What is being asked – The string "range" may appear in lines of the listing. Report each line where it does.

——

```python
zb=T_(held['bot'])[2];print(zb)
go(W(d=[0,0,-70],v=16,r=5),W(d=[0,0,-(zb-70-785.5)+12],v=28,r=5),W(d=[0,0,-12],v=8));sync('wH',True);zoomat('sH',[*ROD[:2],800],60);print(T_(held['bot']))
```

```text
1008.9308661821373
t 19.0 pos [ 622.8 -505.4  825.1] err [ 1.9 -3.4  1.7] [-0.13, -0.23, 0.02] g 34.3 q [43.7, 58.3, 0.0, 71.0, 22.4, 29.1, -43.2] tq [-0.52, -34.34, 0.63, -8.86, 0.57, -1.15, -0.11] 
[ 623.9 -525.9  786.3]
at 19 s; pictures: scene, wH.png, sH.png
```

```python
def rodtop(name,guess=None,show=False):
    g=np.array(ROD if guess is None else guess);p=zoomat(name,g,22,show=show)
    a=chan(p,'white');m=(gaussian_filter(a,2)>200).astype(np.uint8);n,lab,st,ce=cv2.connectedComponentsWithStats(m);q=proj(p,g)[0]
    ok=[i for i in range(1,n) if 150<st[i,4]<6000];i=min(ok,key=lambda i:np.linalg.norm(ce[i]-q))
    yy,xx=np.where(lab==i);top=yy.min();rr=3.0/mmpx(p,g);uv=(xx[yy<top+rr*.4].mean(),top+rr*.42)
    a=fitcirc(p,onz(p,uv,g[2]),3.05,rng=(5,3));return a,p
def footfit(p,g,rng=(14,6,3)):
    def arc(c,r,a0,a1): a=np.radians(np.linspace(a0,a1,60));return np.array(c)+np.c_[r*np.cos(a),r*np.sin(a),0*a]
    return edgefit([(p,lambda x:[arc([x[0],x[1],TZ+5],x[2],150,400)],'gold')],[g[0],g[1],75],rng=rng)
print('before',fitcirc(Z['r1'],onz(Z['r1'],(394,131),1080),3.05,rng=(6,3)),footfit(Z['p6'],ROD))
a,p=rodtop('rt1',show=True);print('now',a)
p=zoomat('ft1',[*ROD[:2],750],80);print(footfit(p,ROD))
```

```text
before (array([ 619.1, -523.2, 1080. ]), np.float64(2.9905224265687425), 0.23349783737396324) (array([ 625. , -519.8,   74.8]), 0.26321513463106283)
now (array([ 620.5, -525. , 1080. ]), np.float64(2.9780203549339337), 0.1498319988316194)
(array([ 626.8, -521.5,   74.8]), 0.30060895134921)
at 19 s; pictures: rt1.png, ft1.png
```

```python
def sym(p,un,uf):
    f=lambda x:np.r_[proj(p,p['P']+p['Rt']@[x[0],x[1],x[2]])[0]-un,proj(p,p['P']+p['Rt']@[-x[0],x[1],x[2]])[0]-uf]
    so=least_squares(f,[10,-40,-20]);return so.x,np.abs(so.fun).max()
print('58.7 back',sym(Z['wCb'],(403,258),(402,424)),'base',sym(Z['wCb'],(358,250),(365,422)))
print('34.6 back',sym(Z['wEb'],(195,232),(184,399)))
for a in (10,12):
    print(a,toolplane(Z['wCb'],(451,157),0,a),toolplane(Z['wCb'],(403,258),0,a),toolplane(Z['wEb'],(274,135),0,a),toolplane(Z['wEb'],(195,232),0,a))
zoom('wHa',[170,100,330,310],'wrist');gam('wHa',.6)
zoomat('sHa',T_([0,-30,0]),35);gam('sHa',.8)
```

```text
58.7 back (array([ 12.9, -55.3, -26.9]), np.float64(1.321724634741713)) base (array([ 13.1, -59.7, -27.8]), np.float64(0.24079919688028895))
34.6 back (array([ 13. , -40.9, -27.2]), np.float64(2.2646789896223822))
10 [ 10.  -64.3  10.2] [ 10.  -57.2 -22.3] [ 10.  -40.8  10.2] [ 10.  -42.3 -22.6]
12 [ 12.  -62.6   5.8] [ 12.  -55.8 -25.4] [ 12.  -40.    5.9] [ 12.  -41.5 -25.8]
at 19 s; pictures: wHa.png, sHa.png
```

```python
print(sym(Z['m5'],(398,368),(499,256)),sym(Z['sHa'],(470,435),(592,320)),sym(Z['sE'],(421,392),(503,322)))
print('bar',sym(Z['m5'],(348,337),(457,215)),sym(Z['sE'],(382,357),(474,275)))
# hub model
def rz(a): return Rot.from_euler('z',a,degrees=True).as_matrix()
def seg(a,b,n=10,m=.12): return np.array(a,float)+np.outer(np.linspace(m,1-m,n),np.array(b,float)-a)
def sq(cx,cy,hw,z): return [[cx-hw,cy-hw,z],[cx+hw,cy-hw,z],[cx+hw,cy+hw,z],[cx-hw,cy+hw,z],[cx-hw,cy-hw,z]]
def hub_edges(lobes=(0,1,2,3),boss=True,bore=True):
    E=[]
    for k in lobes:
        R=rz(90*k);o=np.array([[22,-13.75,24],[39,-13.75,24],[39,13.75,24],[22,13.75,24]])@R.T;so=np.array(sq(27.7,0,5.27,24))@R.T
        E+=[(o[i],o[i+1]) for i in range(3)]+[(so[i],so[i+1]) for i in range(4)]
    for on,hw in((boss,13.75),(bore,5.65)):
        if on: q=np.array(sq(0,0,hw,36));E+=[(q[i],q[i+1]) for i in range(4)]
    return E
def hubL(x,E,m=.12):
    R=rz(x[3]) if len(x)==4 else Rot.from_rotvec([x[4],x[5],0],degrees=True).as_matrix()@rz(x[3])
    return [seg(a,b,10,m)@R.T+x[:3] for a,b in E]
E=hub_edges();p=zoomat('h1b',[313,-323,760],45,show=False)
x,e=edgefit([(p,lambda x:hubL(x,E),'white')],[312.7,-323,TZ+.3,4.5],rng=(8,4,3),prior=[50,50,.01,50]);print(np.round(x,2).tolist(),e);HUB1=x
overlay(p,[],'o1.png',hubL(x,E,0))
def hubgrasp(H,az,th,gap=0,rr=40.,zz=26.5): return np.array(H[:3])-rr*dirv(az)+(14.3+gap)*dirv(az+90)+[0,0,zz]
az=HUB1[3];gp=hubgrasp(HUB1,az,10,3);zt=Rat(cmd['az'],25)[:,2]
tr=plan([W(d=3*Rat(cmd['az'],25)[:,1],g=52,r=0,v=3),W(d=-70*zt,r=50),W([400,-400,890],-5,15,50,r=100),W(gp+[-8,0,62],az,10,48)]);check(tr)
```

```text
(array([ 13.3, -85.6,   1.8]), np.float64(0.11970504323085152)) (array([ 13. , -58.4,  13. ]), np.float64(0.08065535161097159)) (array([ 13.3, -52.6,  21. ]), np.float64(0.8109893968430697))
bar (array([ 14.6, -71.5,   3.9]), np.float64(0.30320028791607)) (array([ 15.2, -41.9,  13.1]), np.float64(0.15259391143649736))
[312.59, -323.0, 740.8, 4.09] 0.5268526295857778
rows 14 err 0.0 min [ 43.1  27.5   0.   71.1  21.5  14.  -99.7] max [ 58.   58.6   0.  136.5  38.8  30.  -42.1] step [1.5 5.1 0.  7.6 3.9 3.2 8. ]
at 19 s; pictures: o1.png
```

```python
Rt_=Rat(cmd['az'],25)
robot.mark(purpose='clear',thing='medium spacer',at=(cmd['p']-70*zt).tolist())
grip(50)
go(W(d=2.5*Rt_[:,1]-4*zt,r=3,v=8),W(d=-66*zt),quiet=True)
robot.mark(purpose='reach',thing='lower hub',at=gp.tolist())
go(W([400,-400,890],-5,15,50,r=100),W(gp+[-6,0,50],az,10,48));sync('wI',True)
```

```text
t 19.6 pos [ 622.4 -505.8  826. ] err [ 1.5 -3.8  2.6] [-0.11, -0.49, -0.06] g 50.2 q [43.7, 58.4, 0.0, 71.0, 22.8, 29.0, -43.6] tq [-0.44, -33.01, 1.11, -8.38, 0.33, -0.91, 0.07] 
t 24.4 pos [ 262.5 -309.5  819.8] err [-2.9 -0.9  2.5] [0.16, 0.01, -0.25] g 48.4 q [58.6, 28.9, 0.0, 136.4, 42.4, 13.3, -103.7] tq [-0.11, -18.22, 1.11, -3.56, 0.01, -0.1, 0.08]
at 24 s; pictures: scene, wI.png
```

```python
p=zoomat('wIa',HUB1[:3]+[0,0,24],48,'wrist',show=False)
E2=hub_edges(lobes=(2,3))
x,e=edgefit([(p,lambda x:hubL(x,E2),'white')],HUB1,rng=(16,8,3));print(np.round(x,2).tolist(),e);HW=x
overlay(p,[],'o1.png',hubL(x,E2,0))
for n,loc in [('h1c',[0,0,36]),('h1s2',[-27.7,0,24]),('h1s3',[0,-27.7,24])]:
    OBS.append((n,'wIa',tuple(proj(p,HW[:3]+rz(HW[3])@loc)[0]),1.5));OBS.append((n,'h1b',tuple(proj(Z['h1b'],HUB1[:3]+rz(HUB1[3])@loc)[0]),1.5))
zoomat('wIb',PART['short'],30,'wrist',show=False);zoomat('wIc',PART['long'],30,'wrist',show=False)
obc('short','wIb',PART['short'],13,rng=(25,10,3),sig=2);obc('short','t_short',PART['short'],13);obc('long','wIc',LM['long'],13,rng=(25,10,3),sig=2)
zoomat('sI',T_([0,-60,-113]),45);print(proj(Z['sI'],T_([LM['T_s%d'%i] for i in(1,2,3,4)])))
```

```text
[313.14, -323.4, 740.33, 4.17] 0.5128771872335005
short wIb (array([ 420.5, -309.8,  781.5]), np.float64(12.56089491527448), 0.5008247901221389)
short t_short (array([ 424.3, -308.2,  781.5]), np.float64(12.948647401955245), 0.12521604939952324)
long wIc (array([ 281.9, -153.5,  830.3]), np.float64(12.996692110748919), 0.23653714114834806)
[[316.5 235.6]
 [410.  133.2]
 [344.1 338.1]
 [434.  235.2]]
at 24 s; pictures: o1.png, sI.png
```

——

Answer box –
    ok=[i for i in range(1,n) if 150<st[i,4]<6000];i=min(ok,key=lambda i:np.linalg.norm(ce[i]-q))
        E+=[(o[i],o[i+1]) for i in range(3)]+[(so[i],so[i+1]) for i in range(4)]
        if on: q=np.array(sq(0,0,hw,36));E+=[(q[i],q[i+1]) for i in range(4)]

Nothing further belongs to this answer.